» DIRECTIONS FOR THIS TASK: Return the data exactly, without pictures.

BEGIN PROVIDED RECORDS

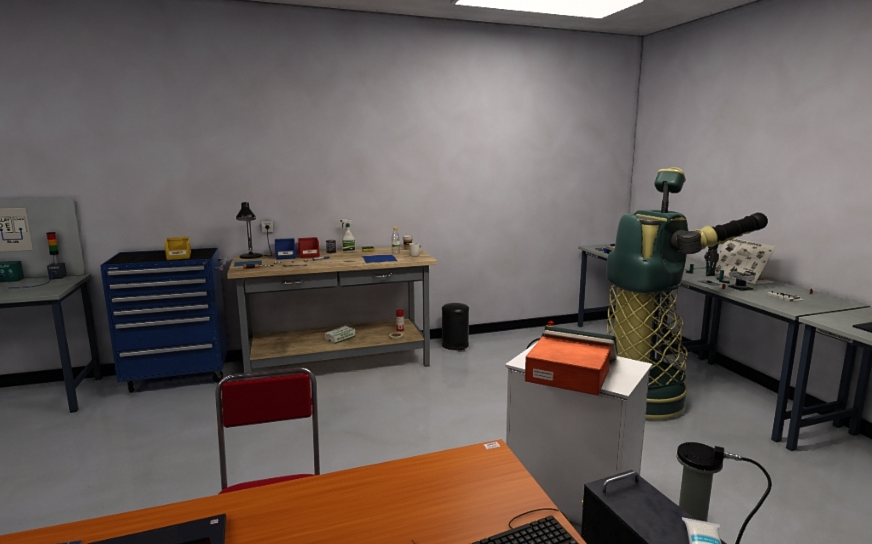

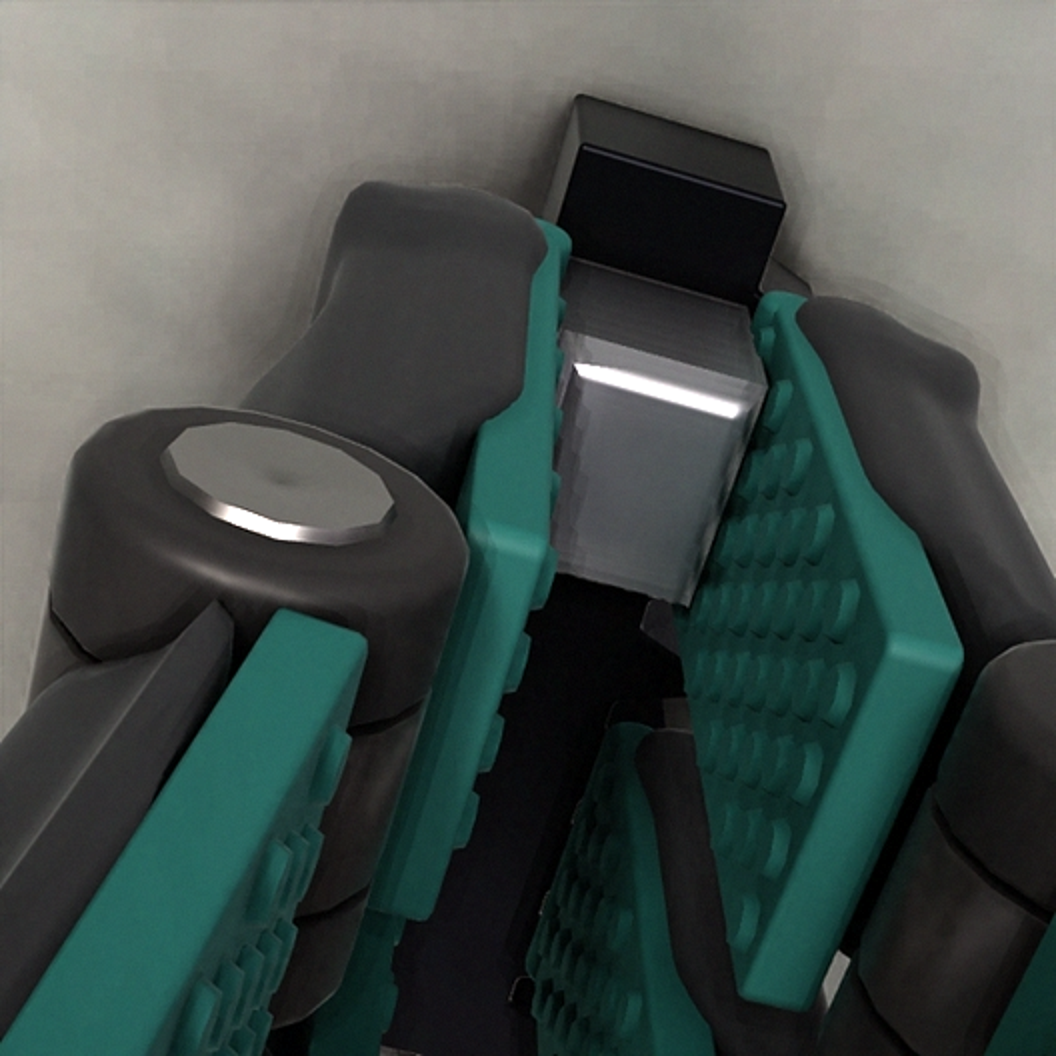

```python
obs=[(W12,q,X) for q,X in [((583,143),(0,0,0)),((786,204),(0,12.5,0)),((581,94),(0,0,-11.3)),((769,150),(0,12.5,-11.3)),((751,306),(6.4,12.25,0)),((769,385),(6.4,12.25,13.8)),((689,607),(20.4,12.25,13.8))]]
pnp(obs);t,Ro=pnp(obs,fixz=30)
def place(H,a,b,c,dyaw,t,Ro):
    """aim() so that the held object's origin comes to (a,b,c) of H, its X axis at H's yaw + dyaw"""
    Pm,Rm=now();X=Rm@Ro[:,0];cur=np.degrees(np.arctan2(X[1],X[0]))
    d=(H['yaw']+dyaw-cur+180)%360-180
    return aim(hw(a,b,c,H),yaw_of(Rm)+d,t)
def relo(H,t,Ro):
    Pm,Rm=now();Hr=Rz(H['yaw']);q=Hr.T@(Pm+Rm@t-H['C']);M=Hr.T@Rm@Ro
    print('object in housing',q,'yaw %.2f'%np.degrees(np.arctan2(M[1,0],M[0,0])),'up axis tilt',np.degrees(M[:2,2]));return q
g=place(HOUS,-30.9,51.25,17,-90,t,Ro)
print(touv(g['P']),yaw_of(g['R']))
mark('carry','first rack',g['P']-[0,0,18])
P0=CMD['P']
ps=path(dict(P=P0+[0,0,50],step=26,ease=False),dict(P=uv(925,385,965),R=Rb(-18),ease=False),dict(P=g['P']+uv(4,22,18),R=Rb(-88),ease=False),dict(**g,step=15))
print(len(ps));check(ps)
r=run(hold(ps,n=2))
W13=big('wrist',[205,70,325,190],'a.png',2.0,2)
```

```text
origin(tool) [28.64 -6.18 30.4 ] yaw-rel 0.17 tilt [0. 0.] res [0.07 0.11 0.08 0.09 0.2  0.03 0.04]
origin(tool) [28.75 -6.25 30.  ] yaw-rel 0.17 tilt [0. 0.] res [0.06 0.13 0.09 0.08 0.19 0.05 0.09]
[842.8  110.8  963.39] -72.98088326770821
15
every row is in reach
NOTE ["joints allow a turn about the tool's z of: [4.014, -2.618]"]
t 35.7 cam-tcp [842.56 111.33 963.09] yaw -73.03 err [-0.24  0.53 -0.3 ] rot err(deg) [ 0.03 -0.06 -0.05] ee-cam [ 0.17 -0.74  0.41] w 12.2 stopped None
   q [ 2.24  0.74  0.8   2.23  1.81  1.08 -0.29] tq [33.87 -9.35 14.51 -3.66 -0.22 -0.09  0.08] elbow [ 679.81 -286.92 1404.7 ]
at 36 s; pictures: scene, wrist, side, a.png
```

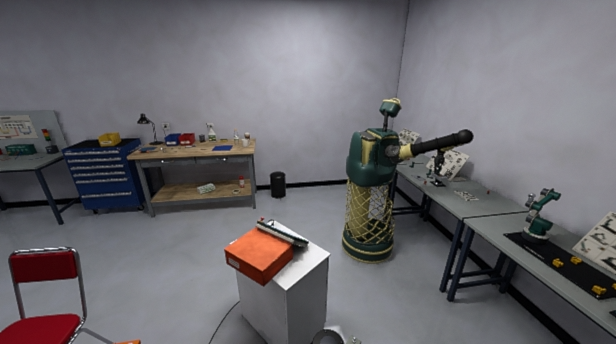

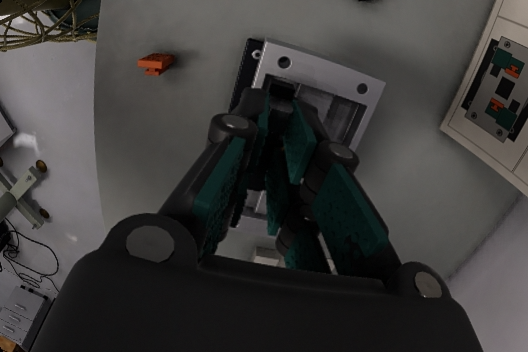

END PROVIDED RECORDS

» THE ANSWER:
```python
obs=[(W12,q,X) for q,X in [((583,143),(0,0,0)),((786,204),(0,12.5,0)),((581,94),(0,0,-11.3)),((769,150),(0,12.5,-11.3)),((751,306),(6.4,12.25,0)),((769,385),(6.4,12.25,13.8)),((689,607),(20.4,12.25,13.8))]]
pnp(obs);t,Ro=pnp(obs,fixz=30)
def place(H,a,b,c,dyaw,t,Ro):
    """aim() so that the held object's origin comes to (a,b,c) of H, its X axis at H's yaw + dyaw"""
    Pm,Rm=now();X=Rm@Ro[:,0];cur=np.degrees(np.arctan2(X[1],X[0]))
    d=(H['yaw']+dyaw-cur+180)%360-180
    return aim(hw(a,b,c,H),yaw_of(Rm)+d,t)
def relo(H,t,Ro):
    Pm,Rm=now();Hr=Rz(H['yaw']);q=Hr.T@(Pm+Rm@t-H['C']);M=Hr.T@Rm@Ro
    print('object in housing',q,'yaw %.2f'%np.degrees(np.arctan2(M[1,0],M[0,0])),'up axis tilt',np.degrees(M[:2,2]));return q
g=place(HOUS,-30.9,51.25,17,-90,t,Ro)
print(touv(g['P']),yaw_of(g['R']))
mark('carry','first rack',g['P']-[0,0,18])
P0=CMD['P']
ps=path(dict(P=P0+[0,0,50],step=26,ease=False),dict(P=uv(925,385,965),R=Rb(-18),ease=False),dict(P=g['P']+uv(4,22,18),R=Rb(-88),ease=False),dict(**g,step=15))
print(len(ps));check(ps)
r=run(hold(ps,n=2))
W13=big('wrist',[205,70,325,190],'a.png',2.0,2)
```

```text
origin(tool) [28.64 -6.18 30.4 ] yaw-rel 0.17 tilt [0. 0.] res [0.07 0.11 0.08 0.09 0.2  0.03 0.04]
origin(tool) [28.75 -6.25 30.  ] yaw-rel 0.17 tilt [0. 0.] res [0.06 0.13 0.09 0.08 0.19 0.05 0.09]
[842.8  110.8  963.39] -72.98088326770821
15
every row is in reach
NOTE ["joints allow a turn about the tool's z of: [4.014, -2.618]"]
t 35.7 cam-tcp [842.56 111.33 963.09] yaw -73.03 err [-0.24  0.53 -0.3 ] rot err(deg) [ 0.03 -0.06 -0.05] ee-cam [ 0.17 -0.74  0.41] w 12.2 stopped None
   q [ 2.24  0.74  0.8   2.23  1.81  1.08 -0.29] tq [33.87 -9.35 14.51 -3.66 -0.22 -0.09  0.08] elbow [ 679.81 -286.92 1404.7 ]
at 36 s; pictures: scene, wrist, side, a.png
```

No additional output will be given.